The Fourteenth Amendment says that no state may “deprive any person of life, liberty, or property, without due process of law; nor deny to any person within its jurisdiction the equal protection of the laws.” Roe declared that an unborn child is not a “person” protected under the Fourteenth Amendment. Some pro-life advocates would like to see the Court revisit this holding. Why, in your view, is that improbable?

It is not simply “improbable” but almost certainly impossible in our lifetime.

That’s because every single justice since Roe has rejected it (the proposition that the unborn child is a “person” within the meaning of the Fourteenth Amendment), including the most anti-Roe justices, Justice Scalia and Justice Thomas. And Scalia and Thomas have rejected it for at least two or three reasons.

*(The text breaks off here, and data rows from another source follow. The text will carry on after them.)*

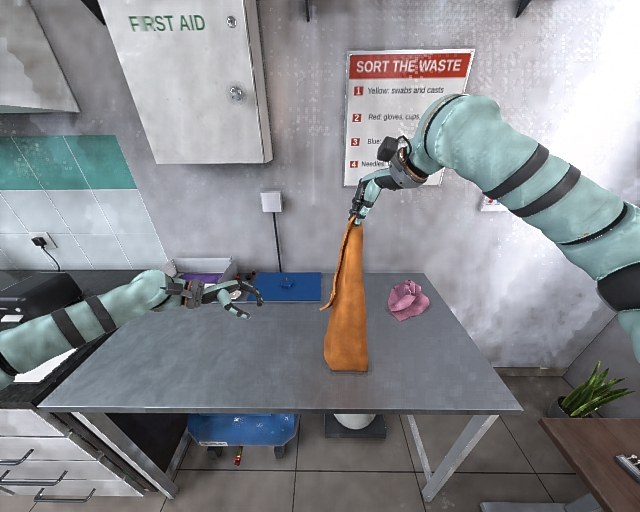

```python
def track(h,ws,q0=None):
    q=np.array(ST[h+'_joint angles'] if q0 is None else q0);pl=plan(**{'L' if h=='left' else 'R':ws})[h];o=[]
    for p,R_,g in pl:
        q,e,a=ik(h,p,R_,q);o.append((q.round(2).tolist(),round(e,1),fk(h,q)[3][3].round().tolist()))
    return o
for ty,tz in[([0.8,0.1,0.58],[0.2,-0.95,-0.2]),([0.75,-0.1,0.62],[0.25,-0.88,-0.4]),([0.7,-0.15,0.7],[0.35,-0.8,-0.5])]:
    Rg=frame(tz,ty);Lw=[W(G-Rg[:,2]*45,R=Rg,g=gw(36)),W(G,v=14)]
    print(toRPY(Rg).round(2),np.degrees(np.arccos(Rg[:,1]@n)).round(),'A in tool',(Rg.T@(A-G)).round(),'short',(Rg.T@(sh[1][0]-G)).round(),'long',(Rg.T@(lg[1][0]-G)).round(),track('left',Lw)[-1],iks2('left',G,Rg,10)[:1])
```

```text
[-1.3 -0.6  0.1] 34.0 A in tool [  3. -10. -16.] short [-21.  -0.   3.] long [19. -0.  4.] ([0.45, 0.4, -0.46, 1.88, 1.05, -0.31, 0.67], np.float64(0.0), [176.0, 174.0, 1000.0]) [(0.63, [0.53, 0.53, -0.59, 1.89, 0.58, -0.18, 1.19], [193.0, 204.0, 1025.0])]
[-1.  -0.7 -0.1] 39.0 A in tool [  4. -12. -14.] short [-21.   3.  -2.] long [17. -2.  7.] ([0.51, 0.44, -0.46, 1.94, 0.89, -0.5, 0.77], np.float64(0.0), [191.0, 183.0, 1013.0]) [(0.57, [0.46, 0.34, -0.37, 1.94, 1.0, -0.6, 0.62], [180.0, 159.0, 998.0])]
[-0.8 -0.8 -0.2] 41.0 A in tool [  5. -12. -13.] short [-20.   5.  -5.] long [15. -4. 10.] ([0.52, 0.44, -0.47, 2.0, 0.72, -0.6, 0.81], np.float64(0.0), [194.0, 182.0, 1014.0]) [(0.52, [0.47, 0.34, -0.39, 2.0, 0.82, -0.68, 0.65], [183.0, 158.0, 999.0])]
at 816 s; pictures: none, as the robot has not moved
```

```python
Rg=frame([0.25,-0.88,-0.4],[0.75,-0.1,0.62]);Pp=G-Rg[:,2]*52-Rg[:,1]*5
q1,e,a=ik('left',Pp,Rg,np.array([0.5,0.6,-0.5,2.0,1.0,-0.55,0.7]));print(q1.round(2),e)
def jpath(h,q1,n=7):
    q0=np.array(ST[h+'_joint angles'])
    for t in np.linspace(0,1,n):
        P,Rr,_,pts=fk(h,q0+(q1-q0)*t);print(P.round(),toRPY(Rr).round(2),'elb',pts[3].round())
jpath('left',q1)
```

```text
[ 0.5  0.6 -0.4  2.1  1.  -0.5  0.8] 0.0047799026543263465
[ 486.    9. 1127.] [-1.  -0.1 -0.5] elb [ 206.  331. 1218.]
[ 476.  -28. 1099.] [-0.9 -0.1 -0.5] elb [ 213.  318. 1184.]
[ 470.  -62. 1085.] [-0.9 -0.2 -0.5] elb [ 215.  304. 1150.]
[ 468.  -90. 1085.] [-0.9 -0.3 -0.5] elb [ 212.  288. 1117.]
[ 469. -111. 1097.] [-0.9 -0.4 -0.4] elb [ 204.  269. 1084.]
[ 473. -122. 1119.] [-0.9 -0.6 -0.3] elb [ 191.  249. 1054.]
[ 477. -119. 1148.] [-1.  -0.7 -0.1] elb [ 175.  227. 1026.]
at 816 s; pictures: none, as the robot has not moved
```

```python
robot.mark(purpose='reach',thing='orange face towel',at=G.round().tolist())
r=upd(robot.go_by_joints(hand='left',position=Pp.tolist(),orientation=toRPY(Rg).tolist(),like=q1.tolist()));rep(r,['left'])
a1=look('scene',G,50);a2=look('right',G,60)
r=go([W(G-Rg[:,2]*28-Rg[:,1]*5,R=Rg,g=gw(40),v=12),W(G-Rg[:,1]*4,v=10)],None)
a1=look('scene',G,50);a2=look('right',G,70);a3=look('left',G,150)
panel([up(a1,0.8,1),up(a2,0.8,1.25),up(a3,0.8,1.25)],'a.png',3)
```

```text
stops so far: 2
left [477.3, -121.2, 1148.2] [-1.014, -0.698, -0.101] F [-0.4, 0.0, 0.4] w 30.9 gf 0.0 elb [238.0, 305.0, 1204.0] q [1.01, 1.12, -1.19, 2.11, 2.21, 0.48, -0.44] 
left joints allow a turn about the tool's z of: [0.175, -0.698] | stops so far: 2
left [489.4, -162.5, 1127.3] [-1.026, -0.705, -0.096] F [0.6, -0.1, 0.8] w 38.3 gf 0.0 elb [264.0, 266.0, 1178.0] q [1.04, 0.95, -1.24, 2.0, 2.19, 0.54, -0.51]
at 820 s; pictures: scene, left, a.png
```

First, the words “abortion” and “unborn child” are not in the Constitution; they weren’t specifically considered by the framers of the 14th Amendment.

Second, Justice Scalia and Thomas believe that the abortion issue was and is an issue for the states to decide, as a constitutional matter.

The third is perhaps the most powerful and the one most often ignored by pro-lifers: Scalia and Thomas want the Court out of the “abortion-umpiring business,” which they think has undermined the integrity of the Court as a constitutional and political institution. The declaration that the unborn child is a “person” within the meaning of the 14th Amendment would not extract the Court but thrust it more deeply into the “abortion-umpiring business.”

So, for both constitutional and institutional reasons, Scalia and Thomas have at least implicitly rejected 14th Amendment “personhood,” and it’s almost certain that any justice nominated by even a pro-life president and confirmed by the Senate in the next 20 years will be heavily influenced by the reasoning of Scalia and Thomas. We don’t have to agree with that, but we do need to understand it.

As a practical matter, then, some President would have to nominate, and the Senate confirm, at least six justices who are willing to adopt what Justices Scalia and Thomas have rejected. That might happen in 2050, if, between now and then, Roe is overturned and a majority of states enact and enforce prohibitions on abortion, thereby exhibiting a national political culture that opposes all abortion. But that’s not political reality in 2010.

Last but not least, federal constitutional “personhood” was argued to the Supreme Court by Texas and Georgia in the oral arguments in 1971 and 1972 leading up to the Roe decision in 1973, and has been argued to the Supreme Court, in legal briefs, at least 25 times since Roe. So, it’s not a new argument that the Court hasn’t heard before.


Again, Professor George’s question is different and intriguing. It will be interesting to see how this plays out in the cause for life.